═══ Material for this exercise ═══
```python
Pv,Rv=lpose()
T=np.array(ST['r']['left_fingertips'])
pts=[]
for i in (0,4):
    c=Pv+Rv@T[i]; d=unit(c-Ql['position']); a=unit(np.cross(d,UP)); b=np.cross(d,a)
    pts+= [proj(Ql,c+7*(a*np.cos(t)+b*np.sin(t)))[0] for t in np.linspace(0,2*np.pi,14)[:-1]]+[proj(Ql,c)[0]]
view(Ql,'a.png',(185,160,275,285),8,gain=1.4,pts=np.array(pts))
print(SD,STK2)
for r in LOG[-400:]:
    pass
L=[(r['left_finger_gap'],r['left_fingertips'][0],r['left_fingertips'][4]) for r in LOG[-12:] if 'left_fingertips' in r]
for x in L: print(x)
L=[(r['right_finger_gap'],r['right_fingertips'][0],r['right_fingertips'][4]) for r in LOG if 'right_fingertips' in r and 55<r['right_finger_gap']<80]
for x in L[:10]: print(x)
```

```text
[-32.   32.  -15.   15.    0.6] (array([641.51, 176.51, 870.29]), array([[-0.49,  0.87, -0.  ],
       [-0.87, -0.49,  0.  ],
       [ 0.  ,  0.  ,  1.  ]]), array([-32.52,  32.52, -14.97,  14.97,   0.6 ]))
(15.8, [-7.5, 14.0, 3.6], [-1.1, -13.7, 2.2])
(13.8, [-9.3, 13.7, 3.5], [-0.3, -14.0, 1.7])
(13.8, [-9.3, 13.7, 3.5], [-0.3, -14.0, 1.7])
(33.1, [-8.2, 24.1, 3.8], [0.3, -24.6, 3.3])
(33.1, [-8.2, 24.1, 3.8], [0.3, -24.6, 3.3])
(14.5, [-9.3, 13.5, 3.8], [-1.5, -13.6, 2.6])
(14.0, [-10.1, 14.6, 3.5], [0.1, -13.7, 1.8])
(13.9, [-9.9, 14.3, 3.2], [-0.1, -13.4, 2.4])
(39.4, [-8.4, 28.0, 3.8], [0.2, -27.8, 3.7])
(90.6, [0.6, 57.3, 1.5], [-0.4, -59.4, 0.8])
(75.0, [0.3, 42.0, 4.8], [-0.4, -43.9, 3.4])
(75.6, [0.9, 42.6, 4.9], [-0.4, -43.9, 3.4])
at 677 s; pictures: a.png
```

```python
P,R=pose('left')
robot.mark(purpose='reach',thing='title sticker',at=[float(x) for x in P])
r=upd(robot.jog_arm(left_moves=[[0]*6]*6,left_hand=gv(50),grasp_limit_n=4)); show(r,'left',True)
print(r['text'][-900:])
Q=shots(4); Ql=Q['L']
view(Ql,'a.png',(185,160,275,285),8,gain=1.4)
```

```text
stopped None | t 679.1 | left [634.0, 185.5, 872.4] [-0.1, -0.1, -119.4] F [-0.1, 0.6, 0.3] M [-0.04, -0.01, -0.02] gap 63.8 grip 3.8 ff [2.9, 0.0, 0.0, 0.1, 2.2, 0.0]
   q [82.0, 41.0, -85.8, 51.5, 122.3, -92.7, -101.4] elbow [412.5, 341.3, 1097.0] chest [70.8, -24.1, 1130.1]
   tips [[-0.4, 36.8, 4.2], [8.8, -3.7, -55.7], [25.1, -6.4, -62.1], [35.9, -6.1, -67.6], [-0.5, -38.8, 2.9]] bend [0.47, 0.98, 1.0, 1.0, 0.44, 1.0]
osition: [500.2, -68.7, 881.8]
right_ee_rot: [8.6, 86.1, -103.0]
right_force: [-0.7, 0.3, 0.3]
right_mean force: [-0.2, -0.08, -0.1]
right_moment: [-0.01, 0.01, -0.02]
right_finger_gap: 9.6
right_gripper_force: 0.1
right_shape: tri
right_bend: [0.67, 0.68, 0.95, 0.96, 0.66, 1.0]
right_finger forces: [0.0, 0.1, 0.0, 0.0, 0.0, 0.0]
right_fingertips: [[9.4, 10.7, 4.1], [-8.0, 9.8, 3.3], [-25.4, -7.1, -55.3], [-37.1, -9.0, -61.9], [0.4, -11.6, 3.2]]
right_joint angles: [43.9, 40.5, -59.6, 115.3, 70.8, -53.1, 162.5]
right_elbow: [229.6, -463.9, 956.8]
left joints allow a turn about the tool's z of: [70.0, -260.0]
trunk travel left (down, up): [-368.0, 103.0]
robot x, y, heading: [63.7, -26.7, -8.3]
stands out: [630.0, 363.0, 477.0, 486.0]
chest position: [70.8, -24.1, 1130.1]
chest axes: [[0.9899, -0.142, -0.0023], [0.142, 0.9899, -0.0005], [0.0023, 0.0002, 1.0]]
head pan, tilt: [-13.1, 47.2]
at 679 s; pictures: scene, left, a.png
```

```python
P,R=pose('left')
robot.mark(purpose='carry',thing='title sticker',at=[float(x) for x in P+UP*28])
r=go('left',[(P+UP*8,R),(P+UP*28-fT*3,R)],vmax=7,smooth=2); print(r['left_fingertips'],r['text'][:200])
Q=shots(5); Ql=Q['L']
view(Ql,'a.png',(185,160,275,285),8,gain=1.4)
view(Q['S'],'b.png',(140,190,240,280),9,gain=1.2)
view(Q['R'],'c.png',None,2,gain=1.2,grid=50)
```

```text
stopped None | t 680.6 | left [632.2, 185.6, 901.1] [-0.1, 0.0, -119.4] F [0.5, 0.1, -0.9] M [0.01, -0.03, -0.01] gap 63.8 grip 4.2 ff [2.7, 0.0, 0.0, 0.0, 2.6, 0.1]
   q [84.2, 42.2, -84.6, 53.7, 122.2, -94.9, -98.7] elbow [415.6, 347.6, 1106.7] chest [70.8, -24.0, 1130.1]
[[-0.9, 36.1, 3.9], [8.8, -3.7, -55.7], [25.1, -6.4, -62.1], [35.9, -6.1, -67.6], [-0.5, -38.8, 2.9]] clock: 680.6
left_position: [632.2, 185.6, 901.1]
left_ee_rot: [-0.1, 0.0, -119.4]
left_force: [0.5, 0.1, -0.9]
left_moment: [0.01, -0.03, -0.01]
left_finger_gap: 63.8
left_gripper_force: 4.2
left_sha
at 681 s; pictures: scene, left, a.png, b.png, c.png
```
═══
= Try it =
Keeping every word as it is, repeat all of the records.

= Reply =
```python
Pv,Rv=lpose()
T=np.array(ST['r']['left_fingertips'])
pts=[]
for i in (0,4):
    c=Pv+Rv@T[i]; d=unit(c-Ql['position']); a=unit(np.cross(d,UP)); b=np.cross(d,a)
    pts+= [proj(Ql,c+7*(a*np.cos(t)+b*np.sin(t)))[0] for t in np.linspace(0,2*np.pi,14)[:-1]]+[proj(Ql,c)[0]]
view(Ql,'a.png',(185,160,275,285),8,gain=1.4,pts=np.array(pts))
print(SD,STK2)
for r in LOG[-400:]:
    pass
L=[(r['left_finger_gap'],r['left_fingertips'][0],r['left_fingertips'][4]) for r in LOG[-12:] if 'left_fingertips' in r]
for x in L: print(x)
L=[(r['right_finger_gap'],r['right_fingertips'][0],r['right_fingertips'][4]) for r in LOG if 'right_fingertips' in r and 55<r['right_finger_gap']<80]
for x in L[:10]: print(x)
```

```text
[-32.   32.  -15.   15.    0.6] (array([641.51, 176.51, 870.29]), array([[-0.49,  0.87, -0.  ],
       [-0.87, -0.49,  0.  ],
       [ 0.  ,  0.  ,  1.  ]]), array([-32.52,  32.52, -14.97,  14.97,   0.6 ]))
(15.8, [-7.5, 14.0, 3.6], [-1.1, -13.7, 2.2])
(13.8, [-9.3, 13.7, 3.5], [-0.3, -14.0, 1.7])
(13.8, [-9.3, 13.7, 3.5], [-0.3, -14.0, 1.7])
(33.1, [-8.2, 24.1, 3.8], [0.3, -24.6, 3.3])
(33.1, [-8.2, 24.1, 3.8], [0.3, -24.6, 3.3])
(14.5, [-9.3, 13.5, 3.8], [-1.5, -13.6, 2.6])
(14.0, [-10.1, 14.6, 3.5], [0.1, -13.7, 1.8])
(13.9, [-9.9, 14.3, 3.2], [-0.1, -13.4, 2.4])
(39.4, [-8.4, 28.0, 3.8], [0.2, -27.8, 3.7])
(90.6, [0.6, 57.3, 1.5], [-0.4, -59.4, 0.8])
(75.0, [0.3, 42.0, 4.8], [-0.4, -43.9, 3.4])
(75.6, [0.9, 42.6, 4.9], [-0.4, -43.9, 3.4])
at 677 s; pictures: a.png
```

```python
P,R=pose('left')
robot.mark(purpose='reach',thing='title sticker',at=[float(x) for x in P])
r=upd(robot.jog_arm(left_moves=[[0]*6]*6,left_hand=gv(50),grasp_limit_n=4)); show(r,'left',True)
print(r['text'][-900:])
Q=shots(4); Ql=Q['L']
view(Ql,'a.png',(185,160,275,285),8,gain=1.4)
```

```text
stopped None | t 679.1 | left [634.0, 185.5, 872.4] [-0.1, -0.1, -119.4] F [-0.1, 0.6, 0.3] M [-0.04, -0.01, -0.02] gap 63.8 grip 3.8 ff [2.9, 0.0, 0.0, 0.1, 2.2, 0.0]
   q [82.0, 41.0, -85.8, 51.5, 122.3, -92.7, -101.4] elbow [412.5, 341.3, 1097.0] chest [70.8, -24.1, 1130.1]
   tips [[-0.4, 36.8, 4.2], [8.8, -3.7, -55.7], [25.1, -6.4, -62.1], [35.9, -6.1, -67.6], [-0.5, -38.8, 2.9]] bend [0.47, 0.98, 1.0, 1.0, 0.44, 1.0]
osition: [500.2, -68.7, 881.8]
right_ee_rot: [8.6, 86.1, -103.0]
right_force: [-0.7, 0.3, 0.3]
right_mean force: [-0.2, -0.08, -0.1]
right_moment: [-0.01, 0.01, -0.02]
right_finger_gap: 9.6
right_gripper_force: 0.1
right_shape: tri
right_bend: [0.67, 0.68, 0.95, 0.96, 0.66, 1.0]
right_finger forces: [0.0, 0.1, 0.0, 0.0, 0.0, 0.0]
right_fingertips: [[9.4, 10.7, 4.1], [-8.0, 9.8, 3.3], [-25.4, -7.1, -55.3], [-37.1, -9.0, -61.9], [0.4, -11.6, 3.2]]
right_joint angles: [43.9, 40.5, -59.6, 115.3, 70.8, -53.1, 162.5]
right_elbow: [229.6, -463.9, 956.8]
left joints allow a turn about the tool's z of: [70.0, -260.0]
trunk travel left (down, up): [-368.0, 103.0]
robot x, y, heading: [63.7, -26.7, -8.3]
stands out: [630.0, 363.0, 477.0, 486.0]
chest position: [70.8, -24.1, 1130.1]
chest axes: [[0.9899, -0.142, -0.0023], [0.142, 0.9899, -0.0005], [0.0023, 0.0002, 1.0]]
head pan, tilt: [-13.1, 47.2]
at 679 s; pictures: scene, left, a.png
```

```python
P,R=pose('left')
robot.mark(purpose='carry',thing='title sticker',at=[float(x) for x in P+UP*28])
r=go('left',[(P+UP*8,R),(P+UP*28-fT*3,R)],vmax=7,smooth=2); print(r['left_fingertips'],r['text'][:200])
Q=shots(5); Ql=Q['L']
view(Ql,'a.png',(185,160,275,285),8,gain=1.4)
view(Q['S'],'b.png',(140,190,240,280),9,gain=1.2)
view(Q['R'],'c.png',None,2,gain=1.2,grid=50)
```

```text
stopped None | t 680.6 | left [632.2, 185.6, 901.1] [-0.1, 0.0, -119.4] F [0.5, 0.1, -0.9] M [0.01, -0.03, -0.01] gap 63.8 grip 4.2 ff [2.7, 0.0, 0.0, 0.0, 2.6, 0.1]
   q [84.2, 42.2, -84.6, 53.7, 122.2, -94.9, -98.7] elbow [415.6, 347.6, 1106.7] chest [70.8, -24.0, 1130.1]
[[-0.9, 36.1, 3.9], [8.8, -3.7, -55.7], [25.1, -6.4, -62.1], [35.9, -6.1, -67.6], [-0.5, -38.8, 2.9]] clock: 680.6
left_position: [632.2, 185.6, 901.1]
left_ee_rot: [-0.1, 0.0, -119.4]
left_force: [0.5, 0.1, -0.9]
left_moment: [0.01, -0.03, -0.01]
left_finger_gap: 63.8
left_gripper_force: 4.2
left_sha
at 681 s; pictures: scene, left, a.png, b.png, c.png
```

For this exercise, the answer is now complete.